競馬におけるクラス分けは、できるだけ同じような実力の馬同士でレースを行うために設けられているシステム。
その馬の実績からクラスを決め、そのクラスの中で結果を出すことで上のクラスに昇格していきます。
中央・地方ともに共通するクラス分けの基本として、「格下には出走不可」、「格上には出走可能」というものがあります。
ただし格上のクラスに出走できるといっても、未勝利の馬が重賞に挑戦するなどはかなり難しい話。
レースに出走を希望する馬がフルゲート以上になった場合、実績のない馬から除外されていくのがレースの基本。
格上挑戦する馬は、出走登録を行っても格上のレースにはなかなか出走できません。
では、まずは中央競馬と地方競馬のクラス分けに関して、どのような違いがあるかを確認していきましょう。
中央競馬のクラス分け
★中央競馬のクラス分けの特徴
- 勝利数でクラスが決定
- 降級するシステムがない
2022年現在、中央競馬のクラス分けは非常に分かりやすくなっています。
2019年に行われたクラス分けの改定で、現在はその馬の勝利数に応じてクラスが決定するシステム。

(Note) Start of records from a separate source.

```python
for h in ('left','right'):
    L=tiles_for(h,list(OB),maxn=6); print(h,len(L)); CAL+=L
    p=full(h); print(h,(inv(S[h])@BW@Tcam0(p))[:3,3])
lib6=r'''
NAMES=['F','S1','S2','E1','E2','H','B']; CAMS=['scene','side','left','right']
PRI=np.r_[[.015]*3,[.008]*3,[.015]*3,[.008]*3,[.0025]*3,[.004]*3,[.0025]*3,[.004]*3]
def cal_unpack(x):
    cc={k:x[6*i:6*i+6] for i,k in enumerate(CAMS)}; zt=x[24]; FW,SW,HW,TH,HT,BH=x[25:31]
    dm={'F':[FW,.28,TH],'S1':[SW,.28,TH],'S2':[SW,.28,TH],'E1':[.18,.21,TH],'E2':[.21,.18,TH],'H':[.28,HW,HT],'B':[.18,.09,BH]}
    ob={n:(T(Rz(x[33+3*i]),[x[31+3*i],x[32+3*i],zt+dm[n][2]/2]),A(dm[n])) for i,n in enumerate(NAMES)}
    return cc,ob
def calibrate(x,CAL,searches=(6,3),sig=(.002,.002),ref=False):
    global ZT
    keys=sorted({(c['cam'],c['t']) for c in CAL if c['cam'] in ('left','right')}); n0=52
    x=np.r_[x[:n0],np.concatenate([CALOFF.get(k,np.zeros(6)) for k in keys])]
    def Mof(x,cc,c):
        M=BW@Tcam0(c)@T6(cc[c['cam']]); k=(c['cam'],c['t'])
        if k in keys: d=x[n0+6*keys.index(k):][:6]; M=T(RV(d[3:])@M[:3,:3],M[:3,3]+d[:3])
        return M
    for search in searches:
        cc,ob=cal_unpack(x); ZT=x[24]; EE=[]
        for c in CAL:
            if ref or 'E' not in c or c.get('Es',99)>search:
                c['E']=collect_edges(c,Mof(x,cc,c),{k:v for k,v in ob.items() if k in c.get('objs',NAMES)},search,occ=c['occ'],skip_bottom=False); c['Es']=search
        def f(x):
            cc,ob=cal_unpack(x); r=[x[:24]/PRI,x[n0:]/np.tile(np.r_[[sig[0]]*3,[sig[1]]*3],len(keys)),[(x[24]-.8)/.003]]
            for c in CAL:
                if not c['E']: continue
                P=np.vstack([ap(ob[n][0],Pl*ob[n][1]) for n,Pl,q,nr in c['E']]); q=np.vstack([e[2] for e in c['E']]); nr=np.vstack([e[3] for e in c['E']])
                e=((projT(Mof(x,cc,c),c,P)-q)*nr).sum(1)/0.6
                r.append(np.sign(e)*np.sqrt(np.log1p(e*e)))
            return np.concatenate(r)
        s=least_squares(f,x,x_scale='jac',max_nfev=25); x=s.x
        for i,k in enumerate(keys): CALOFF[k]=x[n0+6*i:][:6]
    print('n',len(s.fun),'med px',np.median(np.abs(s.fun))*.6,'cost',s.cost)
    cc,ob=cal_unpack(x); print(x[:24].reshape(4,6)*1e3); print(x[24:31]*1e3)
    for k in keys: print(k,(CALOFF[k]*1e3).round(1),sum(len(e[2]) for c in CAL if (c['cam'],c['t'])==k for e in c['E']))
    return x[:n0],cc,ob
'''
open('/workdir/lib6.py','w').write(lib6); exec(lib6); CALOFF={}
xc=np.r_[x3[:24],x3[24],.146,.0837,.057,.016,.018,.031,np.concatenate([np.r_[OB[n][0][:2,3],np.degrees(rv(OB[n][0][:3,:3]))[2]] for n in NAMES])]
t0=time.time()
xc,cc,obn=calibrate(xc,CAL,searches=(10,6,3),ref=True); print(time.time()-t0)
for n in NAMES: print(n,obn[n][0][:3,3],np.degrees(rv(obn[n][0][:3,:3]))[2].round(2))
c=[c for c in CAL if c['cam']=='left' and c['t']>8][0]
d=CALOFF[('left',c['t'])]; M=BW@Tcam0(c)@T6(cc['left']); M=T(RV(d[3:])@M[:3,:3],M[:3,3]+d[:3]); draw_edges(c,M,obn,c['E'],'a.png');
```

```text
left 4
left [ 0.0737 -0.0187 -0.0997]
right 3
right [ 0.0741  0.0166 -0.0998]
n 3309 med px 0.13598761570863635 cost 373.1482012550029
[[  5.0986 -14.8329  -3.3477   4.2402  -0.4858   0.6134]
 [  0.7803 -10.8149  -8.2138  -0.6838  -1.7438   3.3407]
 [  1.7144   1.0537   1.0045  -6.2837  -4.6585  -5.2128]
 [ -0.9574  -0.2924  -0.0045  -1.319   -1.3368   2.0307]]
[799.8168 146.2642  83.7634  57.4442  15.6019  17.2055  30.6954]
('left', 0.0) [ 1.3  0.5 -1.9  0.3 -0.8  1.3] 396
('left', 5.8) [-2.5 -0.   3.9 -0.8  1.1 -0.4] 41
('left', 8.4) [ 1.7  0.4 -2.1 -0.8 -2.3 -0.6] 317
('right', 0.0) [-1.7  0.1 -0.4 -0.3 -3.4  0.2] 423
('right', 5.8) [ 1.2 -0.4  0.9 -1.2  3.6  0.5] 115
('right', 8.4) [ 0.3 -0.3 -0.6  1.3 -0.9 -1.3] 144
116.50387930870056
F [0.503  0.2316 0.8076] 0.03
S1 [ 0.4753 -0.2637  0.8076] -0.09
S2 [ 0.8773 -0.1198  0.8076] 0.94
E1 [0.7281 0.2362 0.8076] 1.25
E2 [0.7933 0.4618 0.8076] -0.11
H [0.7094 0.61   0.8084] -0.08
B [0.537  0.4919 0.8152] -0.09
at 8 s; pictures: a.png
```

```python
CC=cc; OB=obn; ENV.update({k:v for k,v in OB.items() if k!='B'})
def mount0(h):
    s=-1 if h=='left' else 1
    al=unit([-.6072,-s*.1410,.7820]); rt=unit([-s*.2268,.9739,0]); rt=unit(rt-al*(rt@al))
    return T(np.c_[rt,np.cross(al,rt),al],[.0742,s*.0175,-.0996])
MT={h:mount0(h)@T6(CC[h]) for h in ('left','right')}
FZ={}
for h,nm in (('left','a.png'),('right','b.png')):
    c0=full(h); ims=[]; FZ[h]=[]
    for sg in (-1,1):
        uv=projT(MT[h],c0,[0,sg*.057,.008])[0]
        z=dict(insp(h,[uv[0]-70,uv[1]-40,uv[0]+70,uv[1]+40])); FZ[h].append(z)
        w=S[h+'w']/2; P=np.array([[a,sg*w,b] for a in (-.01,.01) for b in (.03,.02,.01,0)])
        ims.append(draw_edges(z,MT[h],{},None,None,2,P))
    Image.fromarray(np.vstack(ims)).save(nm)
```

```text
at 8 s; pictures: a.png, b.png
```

デビューは新馬戦や未勝利戦となり、そこで1勝すると「1勝条件」のクラスへ格上げされます。
1勝条件のレースで勝てば2勝条件へ、さらにそこで勝てば3勝条件へと、非常に分かりやすい形。通算で4勝すれば「オープンクラス」となり、このオープンクラスが最上位クラスとなります。
地方競馬のクラス分け
★地方競馬のクラス分けの特徴
- レースで獲得した賞金でクラスが決定
- 降級するシステムがある
地方競馬のクラス分けシステムに関しては、各主催競馬場が決めているため、すべての地方競馬場が同じシステムというわけではありません。
ただし、基本的な部分は同じであり、中央競馬が2019年春まで採用していた「賞金をベースとしたクラス分け」を採用しています。
かつては中央競馬も賞金別でクラスを決定していました。これは競走馬としての登録数が少なかった時代から続いていたもので、適宜「降級」というシステムを採り入れることで、すべてのクラスの出走数を確保するという意味合いがあります。
2022年現在中央競馬では登録している競走馬の数も多く、この降級のシステムを採用せずとも、すべてのクラスで出走馬は不足することがなくなったため、「勝利数」によるクラス分けに変更されたわけです。
一方地方競馬は所属馬の数にも限界があり、各クラスの競走を円滑に行うためにもまだ「降級」のシステムが必要とされています。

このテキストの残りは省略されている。